The cookies will puff up, like little balloons, and then deflate.  When they come out of the oven, they are soft and need to be left alone for about ten minutes.  Then you can move them to a plate or tin.  They will have a rough, mottled texture.  Wait an hour, and eat one.  It will crack apart, like a well fried egg roll (can you tell Annalena has Chinese food on her mind?), and the combination of the butter, the salt, and the lime (in that order), will fill your mouth.    And you will want another.  And another.  And another.

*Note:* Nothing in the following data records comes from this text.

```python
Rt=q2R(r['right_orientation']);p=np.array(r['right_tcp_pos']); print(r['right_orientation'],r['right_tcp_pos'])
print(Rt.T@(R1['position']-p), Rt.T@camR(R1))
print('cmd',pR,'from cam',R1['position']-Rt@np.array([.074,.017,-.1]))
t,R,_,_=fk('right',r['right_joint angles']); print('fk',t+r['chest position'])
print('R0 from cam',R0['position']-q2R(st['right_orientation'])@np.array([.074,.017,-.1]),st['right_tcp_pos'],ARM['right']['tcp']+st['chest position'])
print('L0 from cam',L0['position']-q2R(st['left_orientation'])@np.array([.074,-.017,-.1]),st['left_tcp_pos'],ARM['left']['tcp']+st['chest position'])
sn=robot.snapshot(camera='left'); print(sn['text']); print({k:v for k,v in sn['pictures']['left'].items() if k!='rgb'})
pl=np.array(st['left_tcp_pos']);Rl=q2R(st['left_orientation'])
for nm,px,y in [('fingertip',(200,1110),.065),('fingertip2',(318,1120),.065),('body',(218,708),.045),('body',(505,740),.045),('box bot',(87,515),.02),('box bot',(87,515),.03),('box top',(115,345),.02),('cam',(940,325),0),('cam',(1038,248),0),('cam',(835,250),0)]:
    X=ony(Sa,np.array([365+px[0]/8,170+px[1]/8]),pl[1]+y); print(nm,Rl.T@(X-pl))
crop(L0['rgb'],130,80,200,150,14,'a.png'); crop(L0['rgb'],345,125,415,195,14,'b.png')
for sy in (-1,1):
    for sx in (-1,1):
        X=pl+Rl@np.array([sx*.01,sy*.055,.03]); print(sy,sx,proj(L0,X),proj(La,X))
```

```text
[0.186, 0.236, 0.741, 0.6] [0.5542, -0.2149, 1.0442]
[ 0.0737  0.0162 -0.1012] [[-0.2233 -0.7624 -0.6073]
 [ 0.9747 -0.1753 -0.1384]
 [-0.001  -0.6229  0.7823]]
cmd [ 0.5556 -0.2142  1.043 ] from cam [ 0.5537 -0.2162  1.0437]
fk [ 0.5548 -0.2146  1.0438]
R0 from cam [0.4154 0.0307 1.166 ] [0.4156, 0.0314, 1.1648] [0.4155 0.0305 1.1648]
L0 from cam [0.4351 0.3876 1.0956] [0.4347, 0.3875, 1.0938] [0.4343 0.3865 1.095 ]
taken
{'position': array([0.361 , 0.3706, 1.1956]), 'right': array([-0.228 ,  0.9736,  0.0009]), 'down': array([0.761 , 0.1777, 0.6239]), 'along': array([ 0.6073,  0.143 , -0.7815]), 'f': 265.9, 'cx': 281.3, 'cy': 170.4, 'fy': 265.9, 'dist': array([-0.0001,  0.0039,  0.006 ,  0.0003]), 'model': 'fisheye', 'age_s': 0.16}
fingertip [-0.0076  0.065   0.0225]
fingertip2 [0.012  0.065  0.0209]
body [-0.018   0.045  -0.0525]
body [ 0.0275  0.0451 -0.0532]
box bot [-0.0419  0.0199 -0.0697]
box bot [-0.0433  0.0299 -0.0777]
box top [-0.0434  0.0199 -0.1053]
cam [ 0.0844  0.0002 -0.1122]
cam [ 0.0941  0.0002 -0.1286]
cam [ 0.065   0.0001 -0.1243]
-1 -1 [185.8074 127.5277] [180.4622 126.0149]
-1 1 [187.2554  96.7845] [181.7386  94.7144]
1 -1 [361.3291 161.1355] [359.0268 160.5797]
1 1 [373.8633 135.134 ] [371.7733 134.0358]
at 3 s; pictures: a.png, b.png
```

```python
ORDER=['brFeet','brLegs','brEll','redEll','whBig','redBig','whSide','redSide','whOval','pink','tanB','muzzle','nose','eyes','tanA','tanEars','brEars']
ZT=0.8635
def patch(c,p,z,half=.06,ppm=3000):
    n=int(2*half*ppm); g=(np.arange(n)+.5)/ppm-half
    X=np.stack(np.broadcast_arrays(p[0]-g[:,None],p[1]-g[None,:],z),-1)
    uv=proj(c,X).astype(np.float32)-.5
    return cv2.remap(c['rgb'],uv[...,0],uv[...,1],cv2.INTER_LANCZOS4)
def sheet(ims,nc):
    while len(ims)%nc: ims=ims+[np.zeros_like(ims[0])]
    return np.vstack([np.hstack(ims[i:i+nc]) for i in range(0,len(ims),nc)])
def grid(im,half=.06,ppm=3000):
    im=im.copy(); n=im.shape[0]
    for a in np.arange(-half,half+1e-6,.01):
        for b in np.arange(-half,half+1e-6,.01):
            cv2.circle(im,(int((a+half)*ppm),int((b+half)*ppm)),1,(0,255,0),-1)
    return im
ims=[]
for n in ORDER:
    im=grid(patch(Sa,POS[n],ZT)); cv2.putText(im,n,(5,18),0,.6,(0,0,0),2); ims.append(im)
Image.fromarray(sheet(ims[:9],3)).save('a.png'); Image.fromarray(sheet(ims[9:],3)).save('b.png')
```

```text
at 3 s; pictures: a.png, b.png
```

So, once you've made these (and you can substitute, for example, vanilla extract or orange extract or almond extract for the lim juice:  1.5 teaspoons), what do you do with the rest of that baker's ammonia?  Well, if you have a cookie that you think could use more crispness, add a quarter teaspoon of the stuff to your standard recipe. Gingersnaps, for example.  Or lace cookies.  Don't do it to biscotti though.  You should be getting your crispness from a double bake there, and in a cookie like a coconut macaroon, are you REALLY looking for crispness?  That is PERVERSION in Annalena's view.

Annalena is off to the final stages of her Christmas planning.  Happy holidays to all, however you spend it.  Please try to hug and kiss one person whom you haven't in a while (and define "a while" broadly.  Let's start with a day).